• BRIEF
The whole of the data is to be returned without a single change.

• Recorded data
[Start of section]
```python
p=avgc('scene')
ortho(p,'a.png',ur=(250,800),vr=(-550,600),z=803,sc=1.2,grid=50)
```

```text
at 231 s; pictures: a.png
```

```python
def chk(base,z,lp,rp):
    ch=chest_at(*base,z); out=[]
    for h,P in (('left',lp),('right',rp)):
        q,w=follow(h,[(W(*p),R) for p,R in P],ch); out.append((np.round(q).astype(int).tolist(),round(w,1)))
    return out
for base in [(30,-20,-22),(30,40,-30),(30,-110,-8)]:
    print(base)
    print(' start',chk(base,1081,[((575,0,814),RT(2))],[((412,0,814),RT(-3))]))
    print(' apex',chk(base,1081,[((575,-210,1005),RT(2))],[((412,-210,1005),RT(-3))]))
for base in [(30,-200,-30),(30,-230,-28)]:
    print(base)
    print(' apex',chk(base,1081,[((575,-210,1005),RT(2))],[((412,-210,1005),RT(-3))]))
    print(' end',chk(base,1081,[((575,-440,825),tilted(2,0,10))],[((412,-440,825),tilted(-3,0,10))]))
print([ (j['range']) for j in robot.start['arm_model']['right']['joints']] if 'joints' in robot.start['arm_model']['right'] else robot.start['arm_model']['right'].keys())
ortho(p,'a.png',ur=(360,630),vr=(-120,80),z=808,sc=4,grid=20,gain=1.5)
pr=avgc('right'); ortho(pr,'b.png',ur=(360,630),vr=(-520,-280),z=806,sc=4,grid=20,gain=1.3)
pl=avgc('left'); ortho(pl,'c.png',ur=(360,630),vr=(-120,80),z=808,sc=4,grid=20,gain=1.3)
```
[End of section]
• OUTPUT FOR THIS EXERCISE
```python
p=avgc('scene')
ortho(p,'a.png',ur=(250,800),vr=(-550,600),z=803,sc=1.2,grid=50)
```

```text
at 231 s; pictures: a.png
```

```python
def chk(base,z,lp,rp):
    ch=chest_at(*base,z); out=[]
    for h,P in (('left',lp),('right',rp)):
        q,w=follow(h,[(W(*p),R) for p,R in P],ch); out.append((np.round(q).astype(int).tolist(),round(w,1)))
    return out
for base in [(30,-20,-22),(30,40,-30),(30,-110,-8)]:
    print(base)
    print(' start',chk(base,1081,[((575,0,814),RT(2))],[((412,0,814),RT(-3))]))
    print(' apex',chk(base,1081,[((575,-210,1005),RT(2))],[((412,-210,1005),RT(-3))]))
for base in [(30,-200,-30),(30,-230,-28)]:
    print(base)
    print(' apex',chk(base,1081,[((575,-210,1005),RT(2))],[((412,-210,1005),RT(-3))]))
    print(' end',chk(base,1081,[((575,-440,825),tilted(2,0,10))],[((412,-440,825),tilted(-3,0,10))]))
print([ (j['range']) for j in robot.start['arm_model']['right']['joints']] if 'joints' in robot.start['arm_model']['right'] else robot.start['arm_model']['right'].keys())
ortho(p,'a.png',ur=(360,630),vr=(-120,80),z=808,sc=4,grid=20,gain=1.5)
pr=avgc('right'); ortho(pr,'b.png',ur=(360,630),vr=(-520,-280),z=806,sc=4,grid=20,gain=1.3)
pl=avgc('left'); ortho(pl,'c.png',ur=(360,630),vr=(-120,80),z=808,sc=4,grid=20,gain=1.3)
```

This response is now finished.